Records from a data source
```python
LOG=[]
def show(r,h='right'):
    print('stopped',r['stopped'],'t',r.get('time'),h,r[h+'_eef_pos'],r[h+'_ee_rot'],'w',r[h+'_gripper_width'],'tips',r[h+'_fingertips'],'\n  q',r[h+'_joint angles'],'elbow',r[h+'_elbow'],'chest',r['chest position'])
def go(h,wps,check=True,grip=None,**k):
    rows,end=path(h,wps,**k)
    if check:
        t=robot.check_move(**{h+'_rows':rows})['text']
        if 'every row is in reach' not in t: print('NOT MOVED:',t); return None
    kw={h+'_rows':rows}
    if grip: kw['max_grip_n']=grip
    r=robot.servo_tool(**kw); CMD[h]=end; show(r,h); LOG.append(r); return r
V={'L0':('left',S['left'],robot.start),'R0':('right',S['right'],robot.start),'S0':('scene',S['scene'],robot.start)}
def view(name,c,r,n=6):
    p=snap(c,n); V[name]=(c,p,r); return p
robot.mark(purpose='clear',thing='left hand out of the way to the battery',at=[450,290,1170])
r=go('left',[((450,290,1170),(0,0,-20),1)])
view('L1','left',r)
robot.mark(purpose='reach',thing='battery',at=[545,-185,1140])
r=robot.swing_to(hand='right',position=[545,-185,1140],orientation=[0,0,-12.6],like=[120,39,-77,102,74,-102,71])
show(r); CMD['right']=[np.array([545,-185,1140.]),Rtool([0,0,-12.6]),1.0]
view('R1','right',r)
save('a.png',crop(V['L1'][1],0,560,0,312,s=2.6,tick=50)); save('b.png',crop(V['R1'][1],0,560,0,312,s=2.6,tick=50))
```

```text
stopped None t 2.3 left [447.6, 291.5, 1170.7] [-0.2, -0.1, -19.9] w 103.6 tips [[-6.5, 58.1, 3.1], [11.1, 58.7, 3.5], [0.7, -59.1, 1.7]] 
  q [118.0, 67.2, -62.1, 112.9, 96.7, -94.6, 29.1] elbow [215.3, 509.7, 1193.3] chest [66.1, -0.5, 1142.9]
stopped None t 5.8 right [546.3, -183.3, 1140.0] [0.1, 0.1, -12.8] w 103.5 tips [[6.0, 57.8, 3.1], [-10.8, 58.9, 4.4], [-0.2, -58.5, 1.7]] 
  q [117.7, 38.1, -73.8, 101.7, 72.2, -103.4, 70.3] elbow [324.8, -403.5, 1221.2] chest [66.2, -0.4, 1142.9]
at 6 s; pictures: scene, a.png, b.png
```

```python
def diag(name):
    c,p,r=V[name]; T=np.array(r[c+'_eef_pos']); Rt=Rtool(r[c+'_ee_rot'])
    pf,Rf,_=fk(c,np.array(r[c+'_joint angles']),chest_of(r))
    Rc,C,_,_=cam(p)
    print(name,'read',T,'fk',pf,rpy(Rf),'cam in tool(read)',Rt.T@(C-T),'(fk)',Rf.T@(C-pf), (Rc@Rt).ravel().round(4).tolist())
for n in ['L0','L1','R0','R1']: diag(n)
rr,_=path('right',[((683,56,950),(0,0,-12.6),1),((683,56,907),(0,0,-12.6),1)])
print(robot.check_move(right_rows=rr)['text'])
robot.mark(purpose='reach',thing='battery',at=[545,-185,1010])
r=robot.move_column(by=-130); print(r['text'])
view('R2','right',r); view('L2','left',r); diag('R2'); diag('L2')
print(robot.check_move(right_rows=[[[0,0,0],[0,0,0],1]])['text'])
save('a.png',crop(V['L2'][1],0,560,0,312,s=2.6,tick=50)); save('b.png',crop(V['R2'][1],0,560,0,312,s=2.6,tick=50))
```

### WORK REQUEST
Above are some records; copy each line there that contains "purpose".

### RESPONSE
robot.mark(purpose='clear',thing='left hand out of the way to the battery',at=[450,290,1170])
robot.mark(purpose='reach',thing='battery',at=[545,-185,1140])
robot.mark(purpose='reach',thing='battery',at=[545,-185,1010])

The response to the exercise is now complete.